2003年にメキシコシティ郊外で見つかった『明日の神話』。
岡本太郎が制作した、縦5.5m、横30mの巨大な壁画です。
『明日の神話』が描かれたのは、『太陽の塔』を制作していた時期と同じで1968年ころ。
新築ホテルのロビーを飾るための壁画としてメキシコの実業家から依頼を受けた太郎が、
現地に足を運んで完成させた大作。原爆が炸裂した瞬間をテーマとしています。
その後、ホテル計画は頓挫し未完成のまま放置されてしまい『明日の神話』も壁面から
取り外されて行方不明になってしまいましたが、35年ぶりに発見されたのです。
写真は一年をかけて修復されたのち東京汐留の日本テレビ前の広場に
展示されていた時のもの。
その後、岡本太郎にゆかりのあるいくつかの街が恒久設置に名乗りを上げましたが、
最終的に東京渋谷区が恒久設置場所に決まり、いまは渋谷マークシティのコンコースの
壁面を飾っています。
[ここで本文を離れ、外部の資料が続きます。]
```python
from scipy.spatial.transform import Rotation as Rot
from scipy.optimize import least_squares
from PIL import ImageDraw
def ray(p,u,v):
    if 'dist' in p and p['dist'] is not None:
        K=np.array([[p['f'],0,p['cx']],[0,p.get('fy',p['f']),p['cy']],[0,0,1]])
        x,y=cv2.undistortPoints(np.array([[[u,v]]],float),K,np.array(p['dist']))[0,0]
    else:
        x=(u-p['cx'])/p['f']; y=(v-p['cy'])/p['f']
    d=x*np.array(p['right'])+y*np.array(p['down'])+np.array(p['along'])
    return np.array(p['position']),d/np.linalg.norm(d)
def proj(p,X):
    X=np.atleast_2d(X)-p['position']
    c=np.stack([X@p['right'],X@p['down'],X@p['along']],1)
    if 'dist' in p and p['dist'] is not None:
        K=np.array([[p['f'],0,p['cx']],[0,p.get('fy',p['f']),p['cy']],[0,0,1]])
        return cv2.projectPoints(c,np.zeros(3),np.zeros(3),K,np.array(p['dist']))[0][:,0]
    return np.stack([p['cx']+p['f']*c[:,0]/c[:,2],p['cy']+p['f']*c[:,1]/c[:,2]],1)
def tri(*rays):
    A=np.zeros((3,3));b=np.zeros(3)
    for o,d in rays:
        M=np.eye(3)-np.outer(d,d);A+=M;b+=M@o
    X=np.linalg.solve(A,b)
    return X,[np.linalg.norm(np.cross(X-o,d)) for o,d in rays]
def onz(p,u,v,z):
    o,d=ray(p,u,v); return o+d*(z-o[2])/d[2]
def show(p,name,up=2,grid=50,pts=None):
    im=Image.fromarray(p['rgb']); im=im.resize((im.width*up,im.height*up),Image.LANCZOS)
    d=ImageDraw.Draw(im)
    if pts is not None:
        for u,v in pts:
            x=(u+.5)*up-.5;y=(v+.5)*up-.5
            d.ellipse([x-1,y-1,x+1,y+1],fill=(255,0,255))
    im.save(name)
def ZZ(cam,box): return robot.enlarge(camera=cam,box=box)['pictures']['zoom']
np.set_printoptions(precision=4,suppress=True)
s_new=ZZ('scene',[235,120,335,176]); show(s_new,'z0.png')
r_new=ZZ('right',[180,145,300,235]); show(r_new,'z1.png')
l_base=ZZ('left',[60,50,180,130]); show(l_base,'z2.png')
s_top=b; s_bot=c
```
少しでも多くの人の目に触れるようにとの事みたいですが、
個人的には名乗りを上げた街のひとつ大阪吹田市に頑張ってもらい『太陽の塔』と
呼応するかたちでこの『明日の神話』を恒久設置してほしかったですね。
(関西もんのはかない願い)
『太陽の塔』とこの『明日の神話』が向かい合うように対峙している風景を
思い浮かべてください。
背筋がゾクゾクして“サブイボ(鳥肌が立つこと)”ものだと思いませんか?
大阪万博のとき、私は4歳。父の背におんぶしてもらい入った『太陽の塔』の
内部(「生命の樹」という生き物の進化過程を樹になぞらえた作品)は怖くて目を
開けていられなかったことを今でも強烈に憶えています。